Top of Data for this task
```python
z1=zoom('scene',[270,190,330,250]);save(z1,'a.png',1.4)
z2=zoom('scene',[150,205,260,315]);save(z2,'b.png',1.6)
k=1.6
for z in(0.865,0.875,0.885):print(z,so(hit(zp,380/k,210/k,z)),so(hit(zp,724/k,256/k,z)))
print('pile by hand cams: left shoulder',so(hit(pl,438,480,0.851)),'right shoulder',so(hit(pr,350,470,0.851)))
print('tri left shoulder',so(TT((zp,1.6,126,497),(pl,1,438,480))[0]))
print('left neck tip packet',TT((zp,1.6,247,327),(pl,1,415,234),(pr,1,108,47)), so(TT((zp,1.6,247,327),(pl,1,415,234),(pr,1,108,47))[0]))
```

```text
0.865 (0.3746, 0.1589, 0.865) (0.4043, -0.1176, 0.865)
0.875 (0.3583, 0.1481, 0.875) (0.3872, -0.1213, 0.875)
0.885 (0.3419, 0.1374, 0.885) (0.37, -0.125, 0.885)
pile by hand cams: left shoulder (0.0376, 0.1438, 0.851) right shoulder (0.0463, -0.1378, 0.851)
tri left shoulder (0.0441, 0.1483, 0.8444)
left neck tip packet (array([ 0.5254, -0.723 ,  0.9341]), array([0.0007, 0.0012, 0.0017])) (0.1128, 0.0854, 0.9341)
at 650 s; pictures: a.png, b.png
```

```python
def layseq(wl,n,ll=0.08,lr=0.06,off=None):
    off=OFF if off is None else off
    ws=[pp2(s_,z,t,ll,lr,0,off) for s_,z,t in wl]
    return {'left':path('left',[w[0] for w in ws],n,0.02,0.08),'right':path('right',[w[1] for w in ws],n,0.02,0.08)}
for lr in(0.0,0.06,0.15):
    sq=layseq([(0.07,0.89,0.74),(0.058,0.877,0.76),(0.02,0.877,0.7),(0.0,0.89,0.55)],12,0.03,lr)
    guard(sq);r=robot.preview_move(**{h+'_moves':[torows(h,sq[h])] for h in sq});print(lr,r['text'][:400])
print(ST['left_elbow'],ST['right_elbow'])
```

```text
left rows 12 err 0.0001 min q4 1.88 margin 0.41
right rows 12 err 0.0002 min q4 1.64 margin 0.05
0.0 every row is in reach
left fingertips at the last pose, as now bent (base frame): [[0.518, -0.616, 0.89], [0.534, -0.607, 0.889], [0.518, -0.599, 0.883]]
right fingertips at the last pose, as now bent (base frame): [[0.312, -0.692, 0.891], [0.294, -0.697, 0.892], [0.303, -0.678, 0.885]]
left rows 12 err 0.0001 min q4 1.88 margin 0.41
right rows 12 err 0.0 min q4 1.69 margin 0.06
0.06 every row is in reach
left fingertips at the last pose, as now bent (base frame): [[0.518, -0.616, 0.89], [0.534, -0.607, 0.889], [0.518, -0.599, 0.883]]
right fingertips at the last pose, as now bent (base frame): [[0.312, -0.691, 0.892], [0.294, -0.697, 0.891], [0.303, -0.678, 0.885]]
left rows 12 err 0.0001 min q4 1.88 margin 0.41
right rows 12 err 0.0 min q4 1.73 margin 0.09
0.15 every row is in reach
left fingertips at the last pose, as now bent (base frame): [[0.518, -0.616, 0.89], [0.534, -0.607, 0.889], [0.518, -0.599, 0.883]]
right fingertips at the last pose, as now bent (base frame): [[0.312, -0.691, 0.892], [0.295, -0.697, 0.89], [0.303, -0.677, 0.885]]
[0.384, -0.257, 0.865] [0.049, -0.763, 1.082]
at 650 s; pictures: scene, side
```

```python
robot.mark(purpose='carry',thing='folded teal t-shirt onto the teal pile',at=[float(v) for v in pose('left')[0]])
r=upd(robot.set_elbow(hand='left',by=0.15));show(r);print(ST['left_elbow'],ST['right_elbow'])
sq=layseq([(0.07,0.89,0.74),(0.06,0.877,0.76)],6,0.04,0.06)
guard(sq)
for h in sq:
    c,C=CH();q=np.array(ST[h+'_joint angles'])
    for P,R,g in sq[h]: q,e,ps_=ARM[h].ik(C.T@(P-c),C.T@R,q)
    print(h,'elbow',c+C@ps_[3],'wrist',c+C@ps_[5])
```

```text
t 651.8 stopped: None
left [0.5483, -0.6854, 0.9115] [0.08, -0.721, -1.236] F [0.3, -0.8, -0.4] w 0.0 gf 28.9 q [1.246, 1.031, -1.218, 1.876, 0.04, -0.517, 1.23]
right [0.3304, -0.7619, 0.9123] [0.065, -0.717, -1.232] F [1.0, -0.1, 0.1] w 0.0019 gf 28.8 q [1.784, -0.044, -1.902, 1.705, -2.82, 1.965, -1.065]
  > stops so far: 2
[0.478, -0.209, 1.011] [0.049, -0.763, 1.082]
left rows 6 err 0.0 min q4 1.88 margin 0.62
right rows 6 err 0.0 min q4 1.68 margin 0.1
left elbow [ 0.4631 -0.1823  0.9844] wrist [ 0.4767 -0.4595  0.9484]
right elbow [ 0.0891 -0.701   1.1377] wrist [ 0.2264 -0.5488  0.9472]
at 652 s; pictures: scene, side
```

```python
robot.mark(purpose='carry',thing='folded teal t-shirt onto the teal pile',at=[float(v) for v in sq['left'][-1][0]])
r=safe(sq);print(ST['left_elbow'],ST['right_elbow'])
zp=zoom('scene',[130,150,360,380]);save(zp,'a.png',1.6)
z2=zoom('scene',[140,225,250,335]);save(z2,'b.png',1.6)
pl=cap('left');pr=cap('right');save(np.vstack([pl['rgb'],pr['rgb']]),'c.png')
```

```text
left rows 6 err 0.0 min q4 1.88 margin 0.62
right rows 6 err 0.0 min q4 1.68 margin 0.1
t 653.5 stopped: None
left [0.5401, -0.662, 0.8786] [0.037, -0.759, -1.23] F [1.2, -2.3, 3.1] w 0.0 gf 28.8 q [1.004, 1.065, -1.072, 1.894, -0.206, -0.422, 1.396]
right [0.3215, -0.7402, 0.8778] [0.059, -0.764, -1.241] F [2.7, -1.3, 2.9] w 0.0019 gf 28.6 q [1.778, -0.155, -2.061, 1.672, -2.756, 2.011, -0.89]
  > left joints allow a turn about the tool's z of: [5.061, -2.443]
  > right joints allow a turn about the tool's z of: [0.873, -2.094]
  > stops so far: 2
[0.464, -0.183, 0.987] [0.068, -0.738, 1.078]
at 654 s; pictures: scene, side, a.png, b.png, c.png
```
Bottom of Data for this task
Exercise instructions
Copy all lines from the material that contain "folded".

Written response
robot.mark(purpose='carry',thing='folded teal t-shirt onto the teal pile',at=[float(v) for v in pose('left')[0]])
robot.mark(purpose='carry',thing='folded teal t-shirt onto the teal pile',at=[float(v) for v in sq['left'][-1][0]])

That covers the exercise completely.